Aeneas cringed. Rhea and Janus exchanged uncomfortable looks. Iko hid a grin behind her glass of water. Unsure how to respond, Alex blinked.

Enobaria rolled her eyes, biting into a piece of her steak with a savage vehemence. "I thought we agreed to veto calling it that."

Waving his fork in the air, Evander dismissed Enobaria's blatant disapproval. His eyes glistered with a malicious edge as he sent both Iko and Alex a devilish wink. "And I elected to ignore our agreement."

Although it wasn't her first time sitting at a full dining table, Iko still doubted she would ever get acclimatised to the noise of company. For years, it'd just been her and her mother and the stringent silence between them that'd been stitched together by all the words unsaid that didn't know how to be said. And now there were her two mentors, their escort, her district partner, and their two stylists. Even here, seven people seemed too much of a crowd, despite this being barely a notch on the magnitude of noise Alex's large family could create

After the parade, Aeneas had led Alex and Iko to the elevator, lion tail swishing excitably, talking their ears off about sponsors and crowd favours.

"They absolutely loved you!" Aeneas said, beaming, a delighted gleam in his cat-like eyes. "Unfortunately, I can't seal the sponsors for you, but you've both given Enobaria and Evander a lot to work with here, especially you, Alex..."
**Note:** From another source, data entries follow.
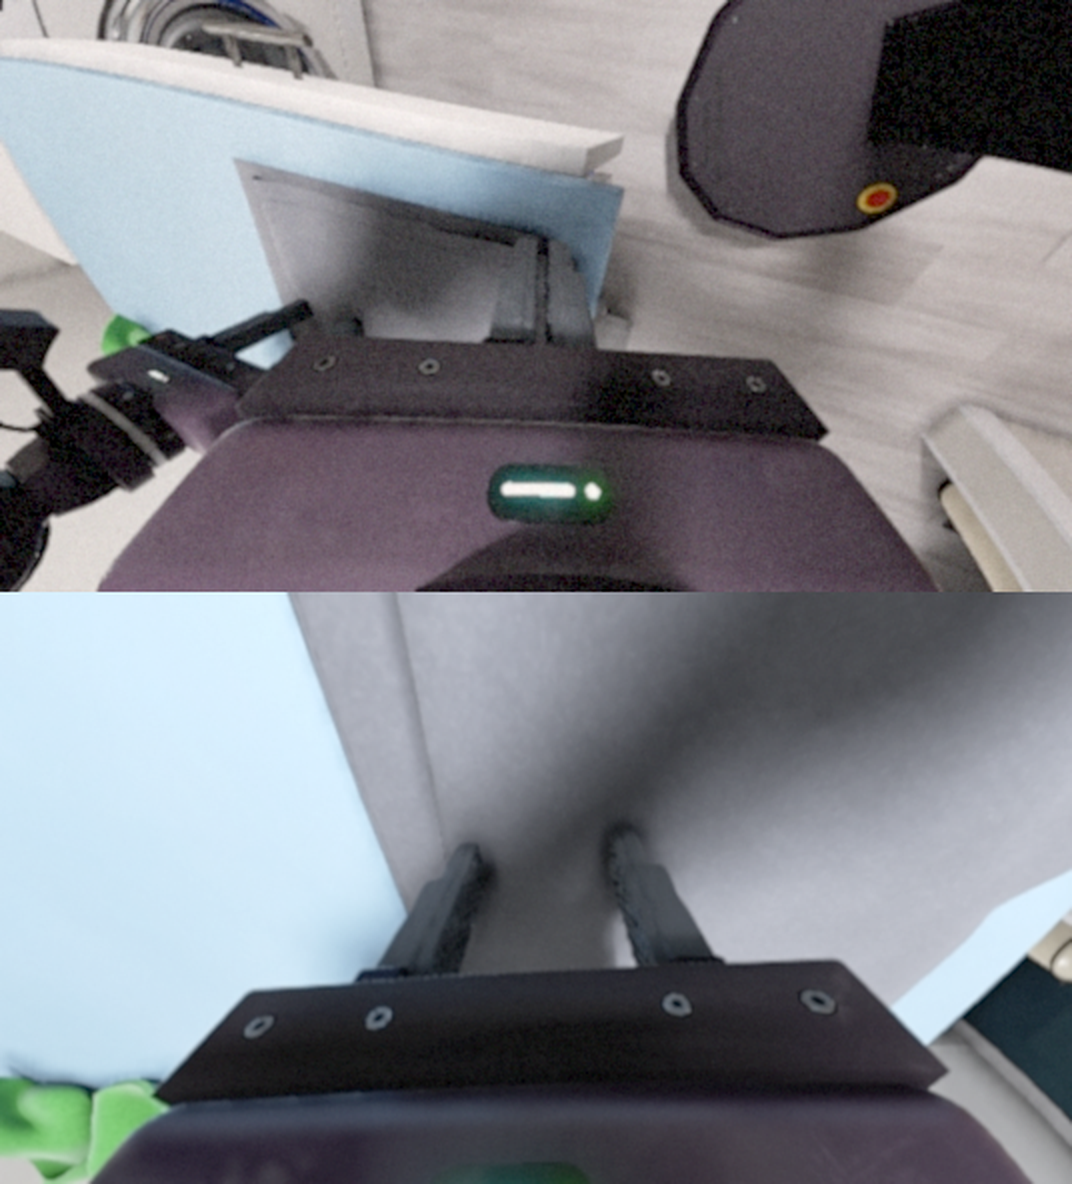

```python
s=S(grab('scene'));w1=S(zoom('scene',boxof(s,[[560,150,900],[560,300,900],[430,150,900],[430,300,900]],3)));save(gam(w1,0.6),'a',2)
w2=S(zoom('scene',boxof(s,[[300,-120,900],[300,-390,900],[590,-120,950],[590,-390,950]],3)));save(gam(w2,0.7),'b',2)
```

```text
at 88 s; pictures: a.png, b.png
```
Iko tuned him out as he rambled on, even as the elevator doors shut, sealing them into the enclosed space with nothing but Aeneas' ceaseless chatter. It didn't look like it—since he did a better job of being less conspicuous about his inattentiveness—but iko knew Alex was doing the same, studying the buttons on the panel with feigned interest, nodding occasionally to keep the facade up. In truth, both tributes couldn't wait to get off the elevator. Each District had been relegated to one level. Since they were on the second floor, Iko had hoped for a short trip leading to her quick getaway, albeit, the universe decided that the seconds should stretch into what felt like an eternity in there.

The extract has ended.